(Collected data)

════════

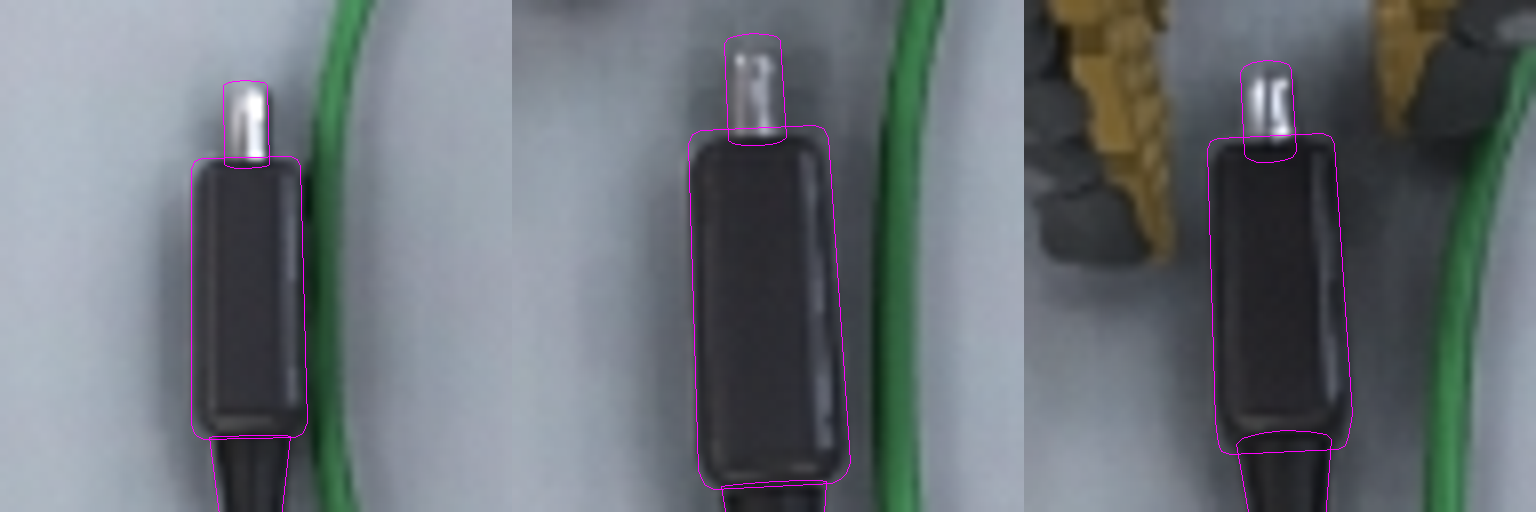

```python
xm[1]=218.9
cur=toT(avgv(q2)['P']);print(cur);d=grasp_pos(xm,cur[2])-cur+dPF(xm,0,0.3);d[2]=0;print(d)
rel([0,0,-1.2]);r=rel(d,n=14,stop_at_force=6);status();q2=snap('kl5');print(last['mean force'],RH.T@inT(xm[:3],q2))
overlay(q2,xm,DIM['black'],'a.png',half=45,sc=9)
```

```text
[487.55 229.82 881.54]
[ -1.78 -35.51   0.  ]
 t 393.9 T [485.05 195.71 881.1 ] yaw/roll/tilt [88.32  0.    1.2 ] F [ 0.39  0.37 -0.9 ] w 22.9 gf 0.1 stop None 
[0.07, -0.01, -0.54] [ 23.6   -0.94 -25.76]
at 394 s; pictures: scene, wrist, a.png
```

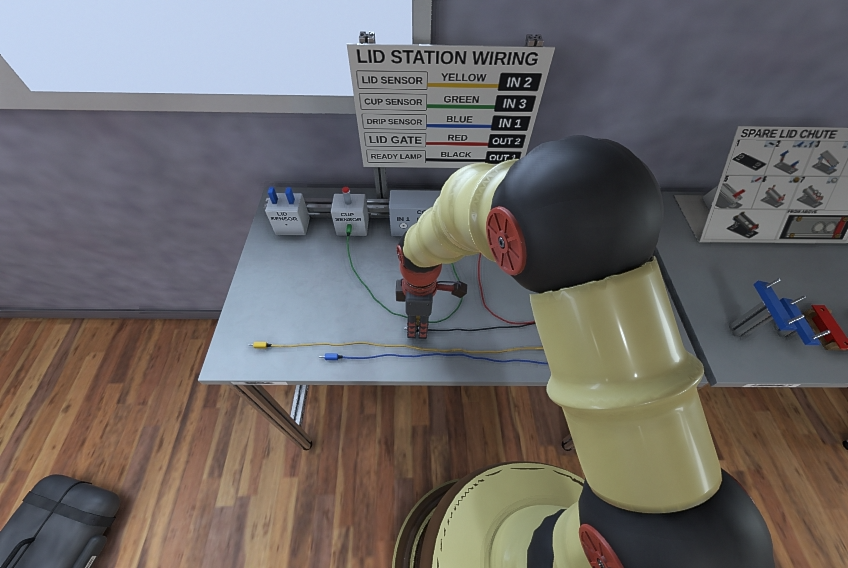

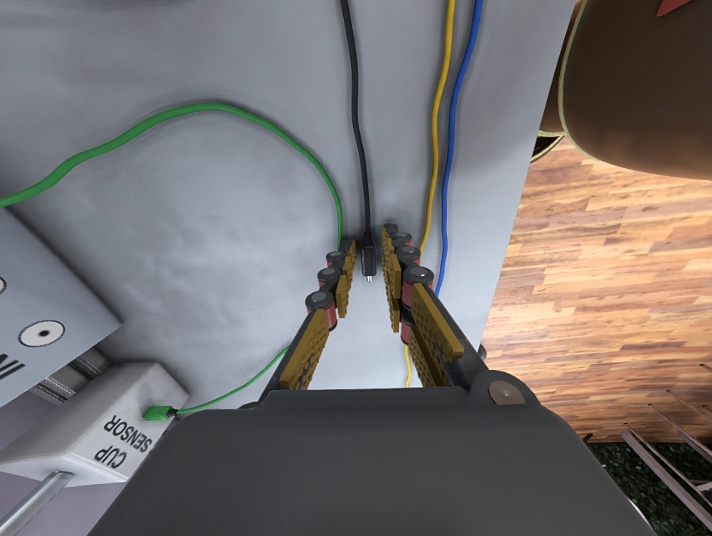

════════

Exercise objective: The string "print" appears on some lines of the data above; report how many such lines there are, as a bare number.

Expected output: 2